颯の場合13
家に帰って、数分したら母さんからメールが届いた。
どうやら彼女が目覚めたらしい。
それに付け加えて莉音のことも書いてあった。今日も母さんの所で泊まるようだった。
まぁ、明日も学校休みだし学校に関しては大丈夫だろう。
それにしても莉音は何故か最近よく母さんと居る。昔ならは俺らから離れる度に泣き崩れて嫌だ嫌だとジタバタと暴れていたくせに今ではもう連絡のひとつもなしに離れていく。
寂しくなんかはない。
ただそれが当たり前になりすぎて何も感じてこないのが不思議なだけだ。
「颯、今日の夜ご飯何がいい?」
「なんでもいい。あと、莉音今日も帰ってこない」
「了解。莉音……今日もか」
お前、莉音のことほんと好きだよな。
その声は呑み込む。
そんなことを言ったら、拓磨からなんて言われるかわからない。
拓磨は基本誰にでも優しいが莉音についてだけは別だ。人が変わったように莉音には甘いし優しいし反面に厳しさもある。まるで十歳以上離れた弟妹を見守る兄みたいだ。
本当のところ、俺らは三つ子なのだが。
「じゃあ、焼き鮭でいい? 丁度貰った鮭が2匹あったんだ」
「おう、任せる」
2人で食べた身が締まった焼き鮭がいつもより塩っけが多かった気がするのはきっと気の所為ではなかったはずだ。
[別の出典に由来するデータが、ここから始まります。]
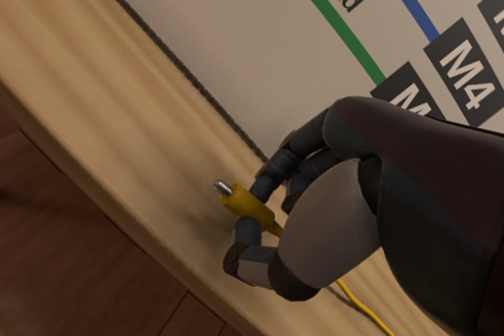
そういえば俺、莉音の顔を最後にまともに見たのいつだ?
ボーッとテレビを見てる時にふと思った。その言葉が声に出てたのか、拓磨から鋭い視線を投げられる。
なんだよ、と俺が睨み返すと別にと言うでもなく普通に話しかけてきた。
「颯ってまじで3年前のこと覚えてないの?」
「3年前? なんの事だよ」
「お前がバスケできなくなった理由の時のこと」
拓磨が俺の足を指さす。
またか。
俺と二人っきりになると拓磨はよくこの話題を出してくる。そして俺の答えはいつも決まっていて
「覚えてない。いつの間にか病院にいたんだから」
それ一点張りだ。でも仕方ない。本当に覚えてないのだ。何故俺が病院にいたのかも。バスケを出来なくなっていたのかも。
その時は嘘だと思って入院が終わってリハビリを頑張れば今まで通り動けるようになると思っていた。だが、それは違っていた。俺の足はまるで別人の足のように固く己の動きが出来なくなっていた。
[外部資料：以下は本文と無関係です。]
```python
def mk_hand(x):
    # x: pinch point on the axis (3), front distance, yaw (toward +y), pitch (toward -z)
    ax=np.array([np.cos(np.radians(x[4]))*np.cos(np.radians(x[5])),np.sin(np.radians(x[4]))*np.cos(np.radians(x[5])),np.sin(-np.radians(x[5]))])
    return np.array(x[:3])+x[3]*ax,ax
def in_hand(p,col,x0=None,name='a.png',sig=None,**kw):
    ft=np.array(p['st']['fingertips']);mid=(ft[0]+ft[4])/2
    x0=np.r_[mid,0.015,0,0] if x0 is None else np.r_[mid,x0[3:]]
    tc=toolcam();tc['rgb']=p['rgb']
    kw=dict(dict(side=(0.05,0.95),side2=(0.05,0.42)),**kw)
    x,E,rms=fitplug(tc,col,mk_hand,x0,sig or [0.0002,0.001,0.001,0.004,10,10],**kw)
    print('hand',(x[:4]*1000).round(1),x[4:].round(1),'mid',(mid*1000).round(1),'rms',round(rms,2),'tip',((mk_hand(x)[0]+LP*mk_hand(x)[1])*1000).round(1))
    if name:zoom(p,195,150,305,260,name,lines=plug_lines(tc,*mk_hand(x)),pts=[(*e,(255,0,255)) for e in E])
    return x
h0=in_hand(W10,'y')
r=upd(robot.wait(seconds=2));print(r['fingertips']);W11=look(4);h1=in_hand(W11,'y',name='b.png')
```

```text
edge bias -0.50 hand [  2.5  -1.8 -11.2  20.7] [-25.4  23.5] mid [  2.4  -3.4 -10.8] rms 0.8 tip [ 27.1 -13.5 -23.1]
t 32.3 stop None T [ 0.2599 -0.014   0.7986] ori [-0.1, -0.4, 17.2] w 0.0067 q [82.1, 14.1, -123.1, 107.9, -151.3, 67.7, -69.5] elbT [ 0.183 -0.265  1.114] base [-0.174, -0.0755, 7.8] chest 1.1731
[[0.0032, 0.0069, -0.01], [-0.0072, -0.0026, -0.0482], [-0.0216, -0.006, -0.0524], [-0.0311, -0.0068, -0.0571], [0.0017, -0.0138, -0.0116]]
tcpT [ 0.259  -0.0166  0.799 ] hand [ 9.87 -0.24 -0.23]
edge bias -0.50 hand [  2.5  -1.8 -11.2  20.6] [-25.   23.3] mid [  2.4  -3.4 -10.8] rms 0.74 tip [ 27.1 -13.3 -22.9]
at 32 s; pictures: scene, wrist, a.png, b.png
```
手がボールを弾む度、その動きに合わそうとする脚だけがついていかなかった。それを知った途端俺はバスケを捨てた。
今までの人生の中で一番かけてきたものをいらなくなった玩具のように簡単に捨てられた。不思議だった。滑稽だった。
あぁ、こんなものだったんだ。と。
俺はなんのためにバスケをやっていたのか分からなくなっていた。バスケは好きだったと思う。全国まで行ったし、もう少しで推薦も貰えるぐらいだったからそれなりに実力もあった方だと過信はしている。
だか余計にそれが俺を挫折へと簡単に引きずり落としたのかもしれない。
今覚えば俺がバスケットボールを思いっきり地面に叩きつけた時、誰かに何かを言われた気がする。それが誰だったかも何も言われたのかも覚えてはいない。
俺の記憶はいつもどこか虫食い状態に抜けている。
でも確か俺はその誰かに八つ当たりしたかもしれない。誰かに思いっきり当たり散らしたのはぼんやりと覚えている。けれど本当にその当たり散らした相手が俺に声をかけてきたやつかと聞かれたらまたそれも曖昧でそうだとは答えられない。